41. Стычка в коридоре


   На следующий день, зайдя в кабинет к Роджеру, я нашел его спокойным и невозмутимым – передо мной сидел человек, чуждый страстей, казалось, вчерашняя вспышка была лишь плодом воображения, и о ней даже вспоминать неудобно. Однако я заметил, что у него снова стала дергаться щека. Сухо, почти неприязненно он спросил, есть ли что-нибудь в сегодняшних газетах.
   – Очень немного, – ответил я.
   – Хорошо! – Он сразу успокоился. Успокоился даже чересчур легко, совсем как ревнивый любовник, лихорадочно ухватившийся за чье-то случайное слово, которое показалось ему утешительным.
   – В одной газете есть заметка о том, что состоялась встреча нескольких членов парламента и кое-кого из ученых, причем, видимо, ученые под конец переругались – вот, кажется, и все, – сказал я.
   И тотчас – опять-таки как ревнивец, чье душевное равновесие нарушено, – он стал допытываться о подробностях.
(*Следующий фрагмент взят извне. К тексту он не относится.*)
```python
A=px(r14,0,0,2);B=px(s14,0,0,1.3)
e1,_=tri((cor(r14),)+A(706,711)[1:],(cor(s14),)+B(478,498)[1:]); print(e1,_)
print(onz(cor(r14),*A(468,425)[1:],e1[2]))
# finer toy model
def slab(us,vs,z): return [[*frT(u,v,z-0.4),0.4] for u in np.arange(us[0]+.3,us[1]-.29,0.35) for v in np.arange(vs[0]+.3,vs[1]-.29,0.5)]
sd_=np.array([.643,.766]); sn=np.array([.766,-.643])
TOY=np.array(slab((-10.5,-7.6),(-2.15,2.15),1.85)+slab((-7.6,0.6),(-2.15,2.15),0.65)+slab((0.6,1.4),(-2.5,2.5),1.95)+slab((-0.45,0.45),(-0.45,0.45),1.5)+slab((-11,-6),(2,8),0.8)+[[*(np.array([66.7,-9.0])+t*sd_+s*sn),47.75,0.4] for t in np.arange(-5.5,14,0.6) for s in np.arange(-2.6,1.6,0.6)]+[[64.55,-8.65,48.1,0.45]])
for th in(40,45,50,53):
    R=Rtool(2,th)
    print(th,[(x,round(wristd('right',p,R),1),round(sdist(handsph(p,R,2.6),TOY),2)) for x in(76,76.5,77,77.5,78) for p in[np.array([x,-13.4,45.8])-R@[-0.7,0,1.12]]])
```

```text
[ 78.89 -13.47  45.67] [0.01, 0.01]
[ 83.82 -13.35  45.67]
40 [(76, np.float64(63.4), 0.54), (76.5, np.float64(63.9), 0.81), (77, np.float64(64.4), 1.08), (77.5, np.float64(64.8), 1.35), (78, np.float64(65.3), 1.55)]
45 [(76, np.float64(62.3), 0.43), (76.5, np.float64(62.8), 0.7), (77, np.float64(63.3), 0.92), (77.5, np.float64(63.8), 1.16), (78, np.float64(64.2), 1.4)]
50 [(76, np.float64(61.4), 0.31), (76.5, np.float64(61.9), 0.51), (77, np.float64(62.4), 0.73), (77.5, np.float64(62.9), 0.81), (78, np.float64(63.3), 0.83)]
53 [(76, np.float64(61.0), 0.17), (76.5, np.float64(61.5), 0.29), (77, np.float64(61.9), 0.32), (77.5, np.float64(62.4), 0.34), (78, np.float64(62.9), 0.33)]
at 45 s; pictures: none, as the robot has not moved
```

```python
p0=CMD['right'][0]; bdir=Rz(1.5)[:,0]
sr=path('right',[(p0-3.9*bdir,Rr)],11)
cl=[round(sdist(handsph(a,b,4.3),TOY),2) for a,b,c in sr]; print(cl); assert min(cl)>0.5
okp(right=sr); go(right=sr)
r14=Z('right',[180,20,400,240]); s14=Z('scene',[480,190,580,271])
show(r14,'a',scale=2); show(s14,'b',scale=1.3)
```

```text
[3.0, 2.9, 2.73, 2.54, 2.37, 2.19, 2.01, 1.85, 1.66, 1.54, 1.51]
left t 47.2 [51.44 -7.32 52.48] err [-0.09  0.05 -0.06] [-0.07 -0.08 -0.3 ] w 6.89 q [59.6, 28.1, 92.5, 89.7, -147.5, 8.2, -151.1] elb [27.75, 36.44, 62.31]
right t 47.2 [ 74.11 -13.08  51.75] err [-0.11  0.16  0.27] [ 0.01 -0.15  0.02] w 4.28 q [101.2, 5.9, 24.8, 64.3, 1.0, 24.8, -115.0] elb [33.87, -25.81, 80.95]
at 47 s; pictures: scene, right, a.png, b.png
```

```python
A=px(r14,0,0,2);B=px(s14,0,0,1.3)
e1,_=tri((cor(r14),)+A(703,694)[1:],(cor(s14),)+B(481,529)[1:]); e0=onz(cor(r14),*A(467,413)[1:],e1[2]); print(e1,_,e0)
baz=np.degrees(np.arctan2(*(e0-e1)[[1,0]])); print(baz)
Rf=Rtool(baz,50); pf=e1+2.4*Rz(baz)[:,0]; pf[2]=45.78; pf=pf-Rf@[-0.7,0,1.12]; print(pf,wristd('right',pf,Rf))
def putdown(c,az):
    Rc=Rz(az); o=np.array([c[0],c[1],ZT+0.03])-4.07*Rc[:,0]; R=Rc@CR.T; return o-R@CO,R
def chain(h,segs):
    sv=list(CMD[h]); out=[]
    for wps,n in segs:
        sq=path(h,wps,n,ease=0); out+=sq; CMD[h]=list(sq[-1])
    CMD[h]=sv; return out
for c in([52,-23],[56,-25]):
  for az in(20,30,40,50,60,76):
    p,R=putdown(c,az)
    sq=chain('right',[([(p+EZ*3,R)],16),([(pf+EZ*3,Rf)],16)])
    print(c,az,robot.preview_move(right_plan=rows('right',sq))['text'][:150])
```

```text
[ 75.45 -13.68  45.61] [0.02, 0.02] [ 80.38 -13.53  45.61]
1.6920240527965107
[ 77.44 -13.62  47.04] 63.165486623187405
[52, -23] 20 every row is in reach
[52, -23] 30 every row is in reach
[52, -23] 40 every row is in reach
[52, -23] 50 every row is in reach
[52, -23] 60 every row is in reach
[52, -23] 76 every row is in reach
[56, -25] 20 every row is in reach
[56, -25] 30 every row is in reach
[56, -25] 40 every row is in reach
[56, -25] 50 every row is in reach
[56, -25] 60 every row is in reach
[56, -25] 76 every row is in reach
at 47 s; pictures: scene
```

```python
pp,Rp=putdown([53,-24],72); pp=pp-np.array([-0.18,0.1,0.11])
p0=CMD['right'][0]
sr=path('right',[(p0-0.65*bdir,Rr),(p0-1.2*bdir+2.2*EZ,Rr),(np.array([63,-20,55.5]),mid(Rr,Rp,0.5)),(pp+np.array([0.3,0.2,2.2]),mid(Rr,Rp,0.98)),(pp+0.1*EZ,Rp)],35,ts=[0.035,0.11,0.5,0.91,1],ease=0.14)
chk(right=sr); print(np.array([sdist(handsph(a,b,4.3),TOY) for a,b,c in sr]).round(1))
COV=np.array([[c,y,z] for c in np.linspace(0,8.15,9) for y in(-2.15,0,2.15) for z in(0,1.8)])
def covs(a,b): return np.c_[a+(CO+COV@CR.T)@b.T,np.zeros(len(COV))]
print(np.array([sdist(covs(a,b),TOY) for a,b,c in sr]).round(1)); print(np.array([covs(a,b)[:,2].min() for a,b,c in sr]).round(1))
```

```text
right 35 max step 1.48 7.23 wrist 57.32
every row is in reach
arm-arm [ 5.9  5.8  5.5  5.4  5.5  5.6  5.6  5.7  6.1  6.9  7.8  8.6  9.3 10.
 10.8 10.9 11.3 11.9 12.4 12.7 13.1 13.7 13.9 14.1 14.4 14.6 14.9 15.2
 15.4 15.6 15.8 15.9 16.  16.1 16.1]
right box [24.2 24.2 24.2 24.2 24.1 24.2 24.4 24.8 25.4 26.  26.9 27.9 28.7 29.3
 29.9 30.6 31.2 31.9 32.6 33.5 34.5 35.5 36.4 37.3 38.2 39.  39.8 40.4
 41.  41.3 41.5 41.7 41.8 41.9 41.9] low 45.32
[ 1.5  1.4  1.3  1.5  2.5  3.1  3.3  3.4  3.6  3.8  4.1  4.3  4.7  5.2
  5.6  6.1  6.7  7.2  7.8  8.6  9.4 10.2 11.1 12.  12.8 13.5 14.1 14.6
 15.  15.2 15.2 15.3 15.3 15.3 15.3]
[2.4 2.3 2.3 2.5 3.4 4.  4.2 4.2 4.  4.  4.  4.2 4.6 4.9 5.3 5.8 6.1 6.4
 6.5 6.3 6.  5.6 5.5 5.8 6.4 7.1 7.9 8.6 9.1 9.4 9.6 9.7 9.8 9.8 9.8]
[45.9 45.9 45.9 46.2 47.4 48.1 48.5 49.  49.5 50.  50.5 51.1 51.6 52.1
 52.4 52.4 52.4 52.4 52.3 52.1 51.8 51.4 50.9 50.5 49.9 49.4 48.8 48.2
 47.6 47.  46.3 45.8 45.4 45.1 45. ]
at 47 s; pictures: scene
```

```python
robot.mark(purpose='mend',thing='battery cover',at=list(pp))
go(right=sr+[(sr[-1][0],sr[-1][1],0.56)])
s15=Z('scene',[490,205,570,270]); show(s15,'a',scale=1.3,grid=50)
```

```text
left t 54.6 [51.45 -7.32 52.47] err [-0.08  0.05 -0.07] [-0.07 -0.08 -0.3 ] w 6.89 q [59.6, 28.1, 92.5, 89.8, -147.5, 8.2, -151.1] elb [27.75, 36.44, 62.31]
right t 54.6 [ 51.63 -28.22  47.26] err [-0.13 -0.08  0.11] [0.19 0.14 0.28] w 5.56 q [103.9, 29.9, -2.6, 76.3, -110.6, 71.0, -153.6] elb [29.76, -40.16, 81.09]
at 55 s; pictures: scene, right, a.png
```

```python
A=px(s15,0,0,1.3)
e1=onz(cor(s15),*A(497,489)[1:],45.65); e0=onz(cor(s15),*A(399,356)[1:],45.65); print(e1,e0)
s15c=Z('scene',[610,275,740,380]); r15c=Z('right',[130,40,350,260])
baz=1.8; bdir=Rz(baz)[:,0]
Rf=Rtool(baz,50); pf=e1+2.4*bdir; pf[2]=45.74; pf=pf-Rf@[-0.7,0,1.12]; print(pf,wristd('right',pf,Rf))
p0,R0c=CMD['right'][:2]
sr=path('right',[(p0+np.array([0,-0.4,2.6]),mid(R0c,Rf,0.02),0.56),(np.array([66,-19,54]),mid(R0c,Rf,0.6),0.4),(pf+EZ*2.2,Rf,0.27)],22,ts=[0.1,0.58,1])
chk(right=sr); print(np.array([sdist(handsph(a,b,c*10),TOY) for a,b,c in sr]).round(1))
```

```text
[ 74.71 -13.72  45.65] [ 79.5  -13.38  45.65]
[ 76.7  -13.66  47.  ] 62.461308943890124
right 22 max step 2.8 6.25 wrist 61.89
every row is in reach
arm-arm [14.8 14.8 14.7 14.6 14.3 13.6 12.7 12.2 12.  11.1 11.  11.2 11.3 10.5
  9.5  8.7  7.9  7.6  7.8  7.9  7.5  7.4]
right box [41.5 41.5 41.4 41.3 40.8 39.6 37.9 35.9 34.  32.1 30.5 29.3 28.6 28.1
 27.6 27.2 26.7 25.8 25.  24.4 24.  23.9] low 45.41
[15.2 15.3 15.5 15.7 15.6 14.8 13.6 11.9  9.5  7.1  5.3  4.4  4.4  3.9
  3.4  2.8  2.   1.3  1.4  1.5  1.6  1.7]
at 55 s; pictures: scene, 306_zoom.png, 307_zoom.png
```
Кто там мог быть? Где это было? Газета, в которой появилась заметка, принадлежала к числу самых реакционных – это был вражеский лагерь. Мы знали, кто именно из членов парламента снабжает ее сведениями. Но ведь этот человек – насквозь продажный, но удивительно приятный в обращении – прислал Роджеру письмо, заверяя, что поддержит его. Неужели он в последнюю минуту переметнулся? Я покачал головой. Нет, на него в данном случае, безусловно, можно положиться. Просто он не прочь заработать малую толику в газете.
   – Недалеко то время, когда мы будем выгонять таких субъектов из парламента, – сказал Роджер с облегчением и в то же время со злостью.
   – Ну а ученые, – сказал я. – Кто все-таки мог там быть?
   Роджера это не интересовало. Сейчас его интересовало только одно: настроение членов парламента. Когда я уходил, он все еще снова и снова, как одержимый, перебирал имена своих коллег, прикидывая, кто из них мог быть на этой встрече и можно ли рассчитывать на их голоса.
   Вернувшись в свой кабинет, и я повел себя немногим лучше. Обсуждение законопроекта должно начаться в понедельник, во второй половине дня. А на следующий день вечером состоится голосование. Ждать еще четверо с половиной суток. Я взял первую попавшуюся папку из корзинки «Для входящих бумаг». В ней лежал доклад, написанный великолепным почерком; составленный в ясных, точных выражениях. Но мне не захотелось его читать.
   Я сидел погруженный в невеселые думы. В какую-то минуту позвонил Маргарет, спросил – нет ли новостей, хотя сам не знал, каких, собственно, новостей жду.
   В дверь постучали – не в ту, что вела в секретариат и откуда могли бы явиться посетители, а в дверь, ведущую в коридор и обычно неприкосновенную. Вошел Гектор Роуз; с тех пор как мы работали вместе, он, кажется, всего лишь второй раз пожаловал ко мне без предупреждения.
   – Прошу прощенья, дорогой Льюис. Извините меня за вторжение. Извините, что помешал…
   – Мешать-то особенно нечему, – сказал я.
   – Вы всегда так завалены работой… – он кинул взгляд на чистый стол, на корзинку «Для входящих», в которой громоздились папки, и его губы тронула ледяная усмешка. – Как бы то ни было, дорогой Льюис, прошу прощенья, что нарушил ваши чрезвычайно плодотворные раздумья.
   Даже теперь, после стольких лет знакомства, даже в минуты крайнего душевного напряжения я всегда терялся и не знал, как реагировать на поток его изысканных любезностей. Остряки из Казначейства, знавшие, что скоро он выходит в отставку и что терпеть осталось недолго, пустили шуточку, которая – подобно некрологу, написанному в преддверии кончины грозы департамента, – мигом обошла все отделы:
   «У нашего Роуза все розы без шипов – сплошное розовое масло».
   Много они понимали!
   Поизвинявшись еще немного, он сел. Взглянул на меня белесыми глазами и объявил:
   – Считаю своим долгом сообщить вам, что вчера вечером я имел своеобразное удовольствие познакомиться с вашим приятелем, доктором Бродзинским.
   – Где же?
   – Как ни странно, в компании некоторых знакомых нам политических деятелей.
   Мне сразу вспомнилась заметка в газете, и я сказал:
   – Так и вы там были?
   – Откуда вы знаете?
   Я назвал газету.
   Роуз вежливо улыбнулся и заметил:
   – Я как-то не испытываю потребности читать эти ведомости.
   – Но вы были там?
   – Именно это я и пытаюсь довести до вашего сведения, дорогой мой Льюис.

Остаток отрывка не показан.